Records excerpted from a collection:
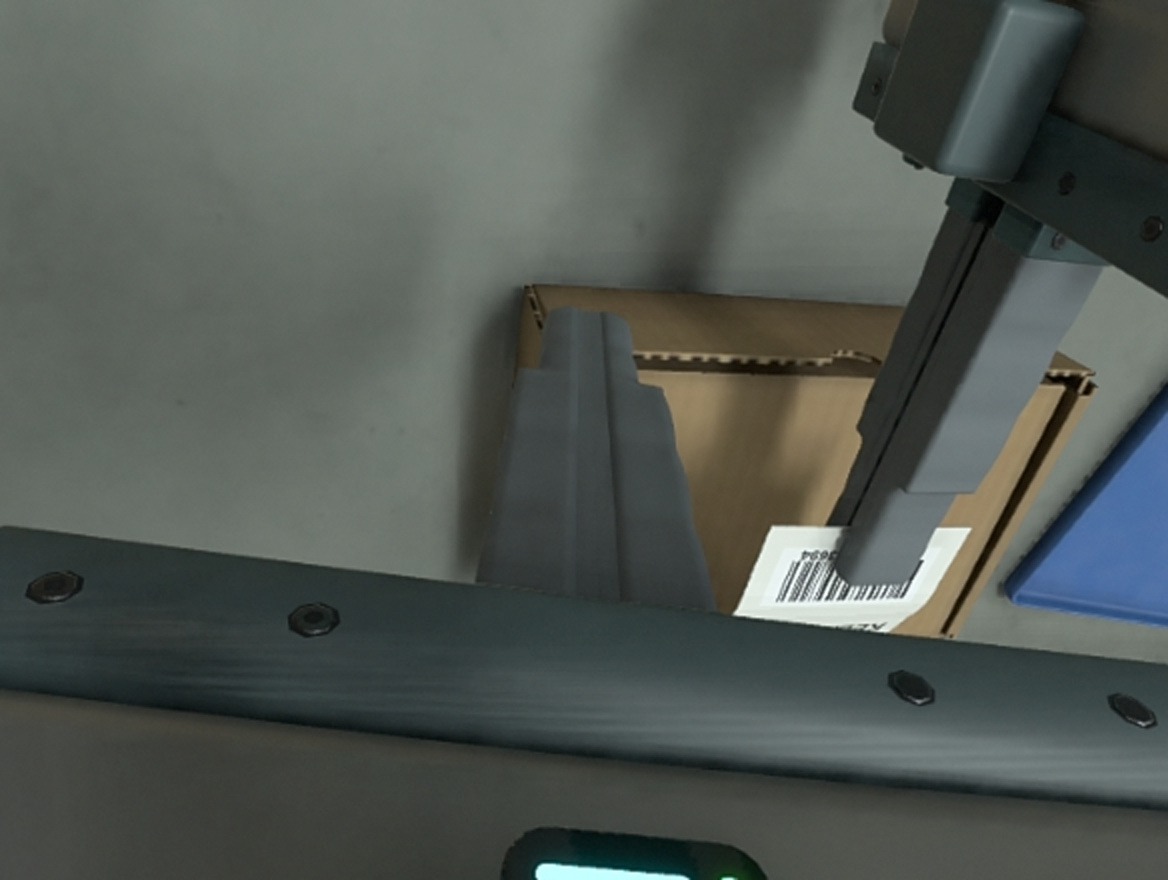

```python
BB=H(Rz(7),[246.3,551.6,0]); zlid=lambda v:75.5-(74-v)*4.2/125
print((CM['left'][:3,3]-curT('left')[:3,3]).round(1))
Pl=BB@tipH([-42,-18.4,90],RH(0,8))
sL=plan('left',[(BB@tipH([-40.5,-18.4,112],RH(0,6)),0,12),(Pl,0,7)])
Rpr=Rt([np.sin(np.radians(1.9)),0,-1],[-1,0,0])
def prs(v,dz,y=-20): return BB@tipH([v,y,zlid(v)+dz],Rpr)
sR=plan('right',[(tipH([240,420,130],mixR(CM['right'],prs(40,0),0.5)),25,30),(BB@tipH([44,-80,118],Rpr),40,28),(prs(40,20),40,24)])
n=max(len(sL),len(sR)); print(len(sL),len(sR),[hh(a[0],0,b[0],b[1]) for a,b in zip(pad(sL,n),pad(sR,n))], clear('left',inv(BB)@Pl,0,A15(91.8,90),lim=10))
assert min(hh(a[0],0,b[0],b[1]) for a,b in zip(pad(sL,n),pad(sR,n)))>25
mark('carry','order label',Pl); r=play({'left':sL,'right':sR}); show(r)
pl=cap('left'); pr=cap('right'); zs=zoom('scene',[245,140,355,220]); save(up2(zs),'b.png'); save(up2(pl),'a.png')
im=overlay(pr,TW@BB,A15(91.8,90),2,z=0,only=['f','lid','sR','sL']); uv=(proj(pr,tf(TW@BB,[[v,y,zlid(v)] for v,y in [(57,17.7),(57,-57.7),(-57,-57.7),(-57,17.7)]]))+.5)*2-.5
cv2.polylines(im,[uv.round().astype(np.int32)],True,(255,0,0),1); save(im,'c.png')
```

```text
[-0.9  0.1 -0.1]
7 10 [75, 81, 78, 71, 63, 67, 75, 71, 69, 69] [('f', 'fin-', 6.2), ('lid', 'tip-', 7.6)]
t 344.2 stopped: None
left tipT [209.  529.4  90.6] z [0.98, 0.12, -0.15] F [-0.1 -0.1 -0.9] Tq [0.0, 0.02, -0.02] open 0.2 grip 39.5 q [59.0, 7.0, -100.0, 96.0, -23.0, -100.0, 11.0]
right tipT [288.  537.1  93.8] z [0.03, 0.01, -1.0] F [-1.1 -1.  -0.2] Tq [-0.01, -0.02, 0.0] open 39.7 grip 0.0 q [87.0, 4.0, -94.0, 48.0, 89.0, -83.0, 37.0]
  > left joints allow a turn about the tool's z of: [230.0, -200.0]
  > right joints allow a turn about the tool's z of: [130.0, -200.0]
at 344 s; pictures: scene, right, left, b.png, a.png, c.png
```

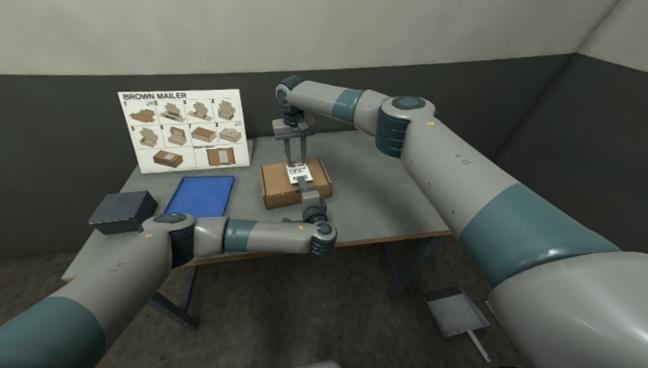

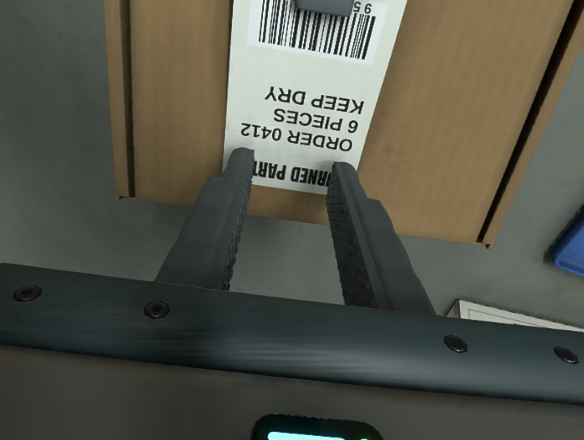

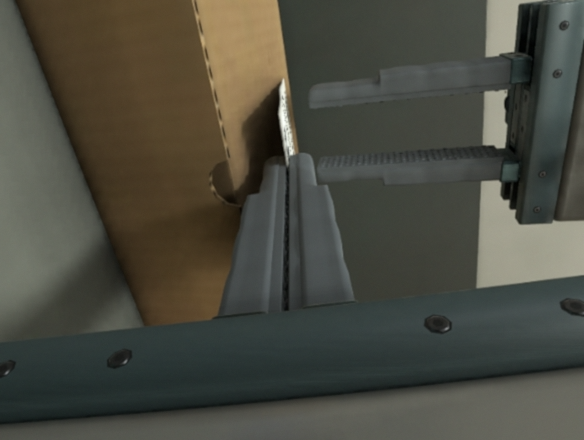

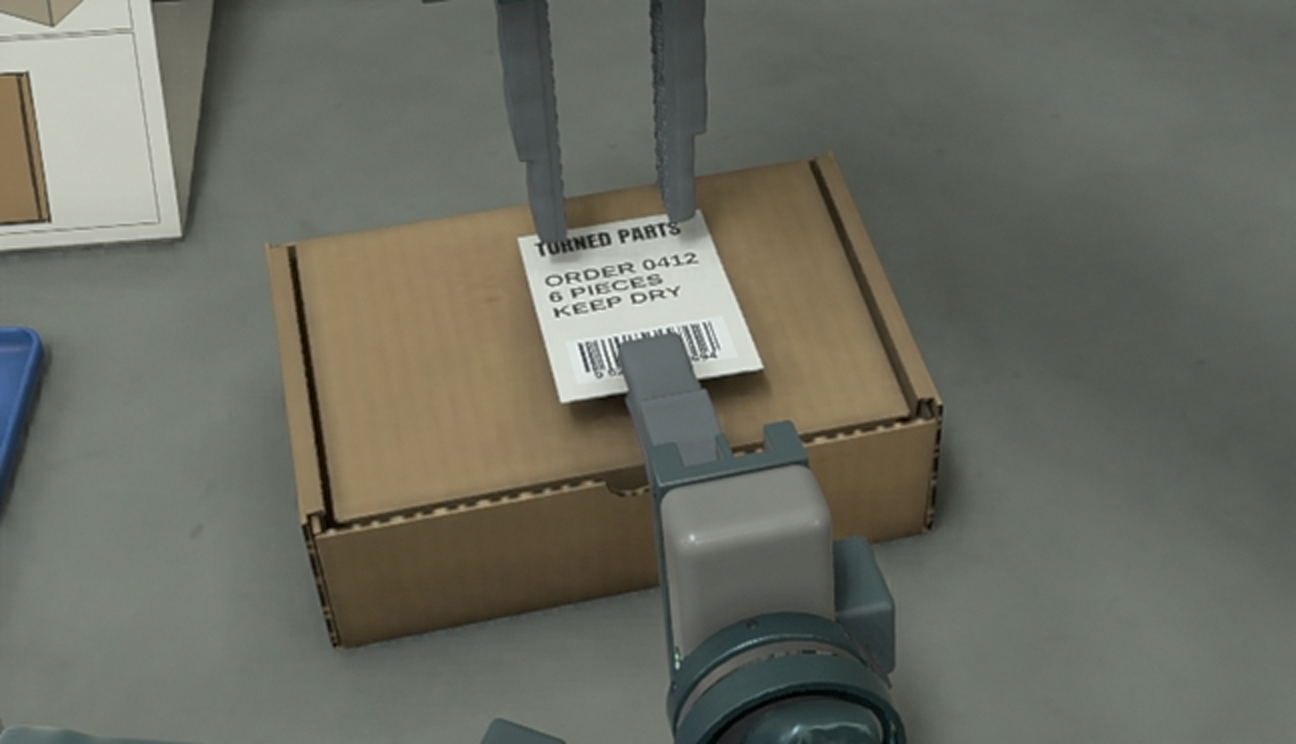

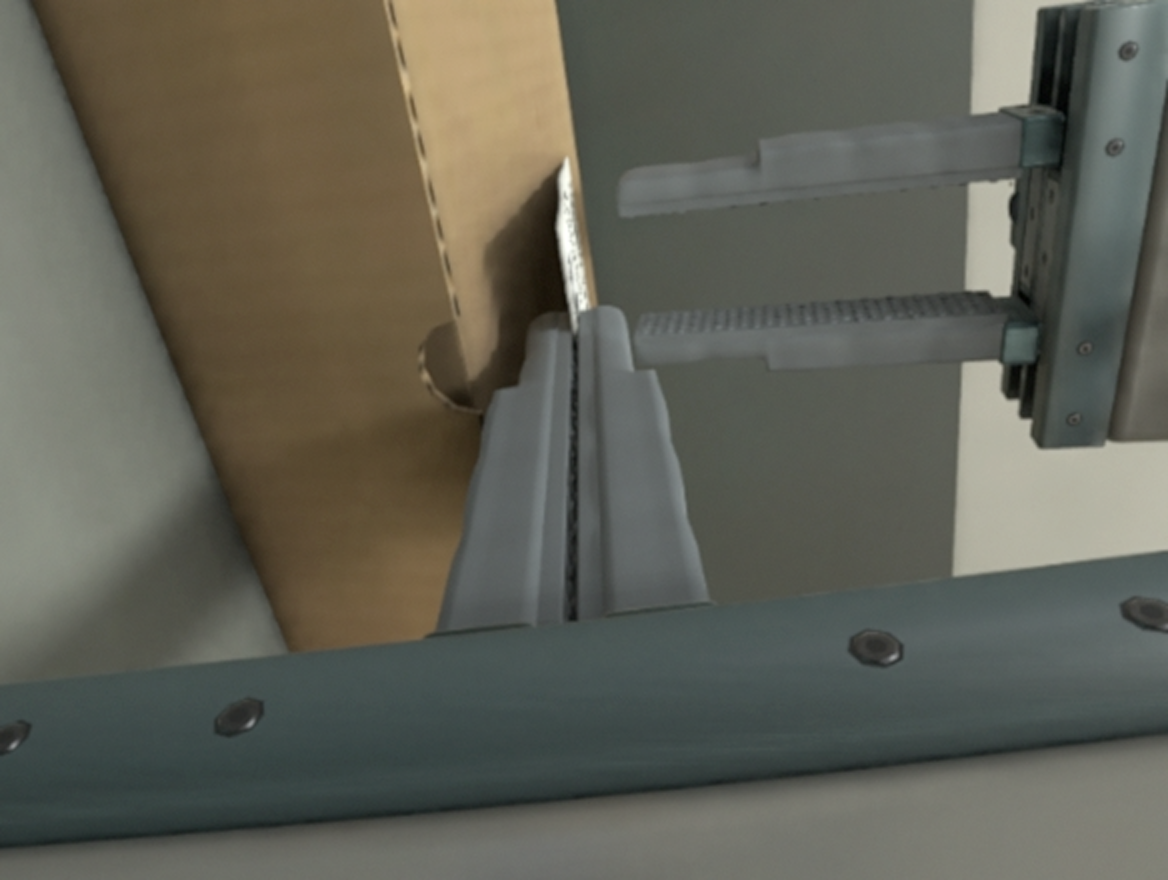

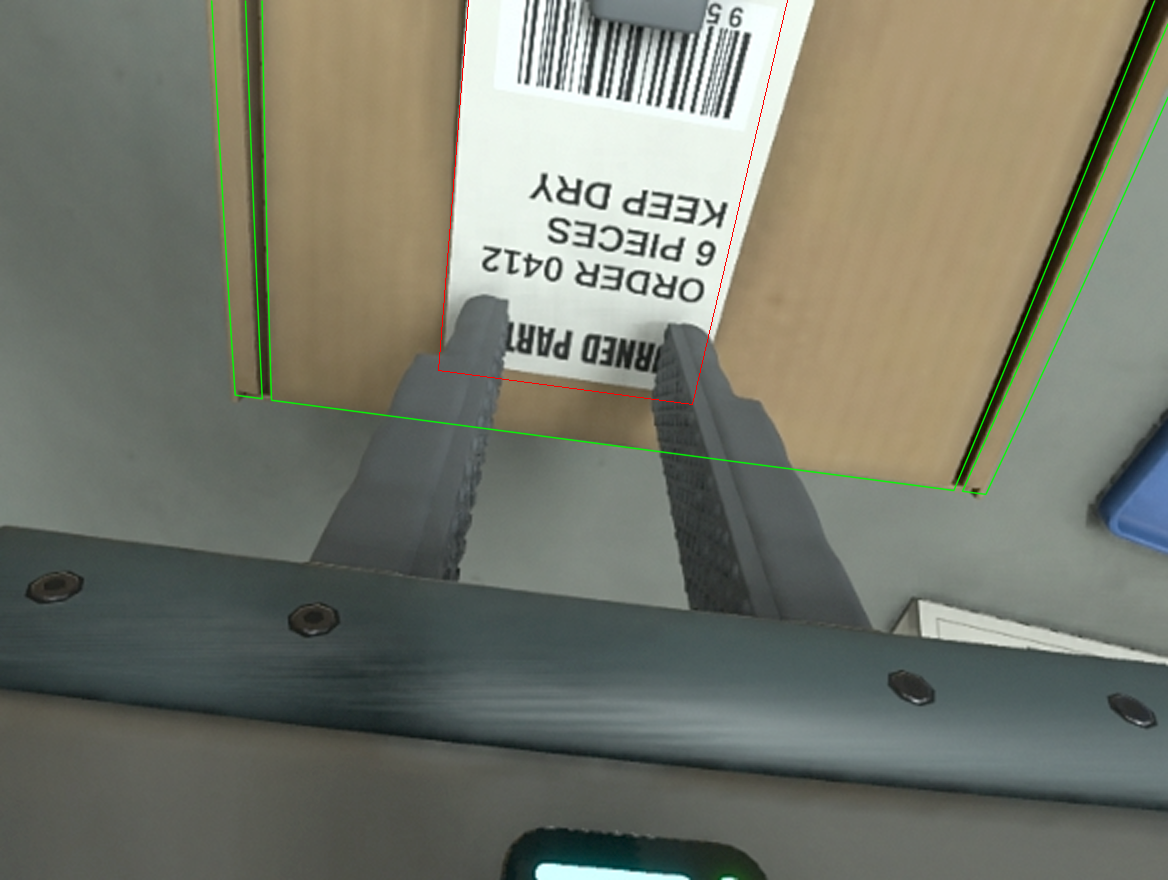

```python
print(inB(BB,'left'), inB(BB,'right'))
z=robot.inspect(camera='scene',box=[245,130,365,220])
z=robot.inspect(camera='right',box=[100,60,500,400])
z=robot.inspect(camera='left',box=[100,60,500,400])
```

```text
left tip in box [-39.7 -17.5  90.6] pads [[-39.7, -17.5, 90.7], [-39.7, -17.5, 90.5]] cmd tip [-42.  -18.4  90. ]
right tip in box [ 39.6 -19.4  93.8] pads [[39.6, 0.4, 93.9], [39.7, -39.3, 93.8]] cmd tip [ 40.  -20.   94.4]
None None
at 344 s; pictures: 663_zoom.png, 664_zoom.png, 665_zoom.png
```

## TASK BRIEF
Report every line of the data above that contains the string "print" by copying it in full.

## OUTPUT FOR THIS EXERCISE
print((CM['left'][:3,3]-curT('left')[:3,3]).round(1))
n=max(len(sL),len(sR)); print(len(sL),len(sR),[hh(a[0],0,b[0],b[1]) for a,b in zip(pad(sL,n),pad(sR,n))], clear('left',inv(BB)@Pl,0,A15(91.8,90),lim=10))
print(inB(BB,'left'), inB(BB,'right'))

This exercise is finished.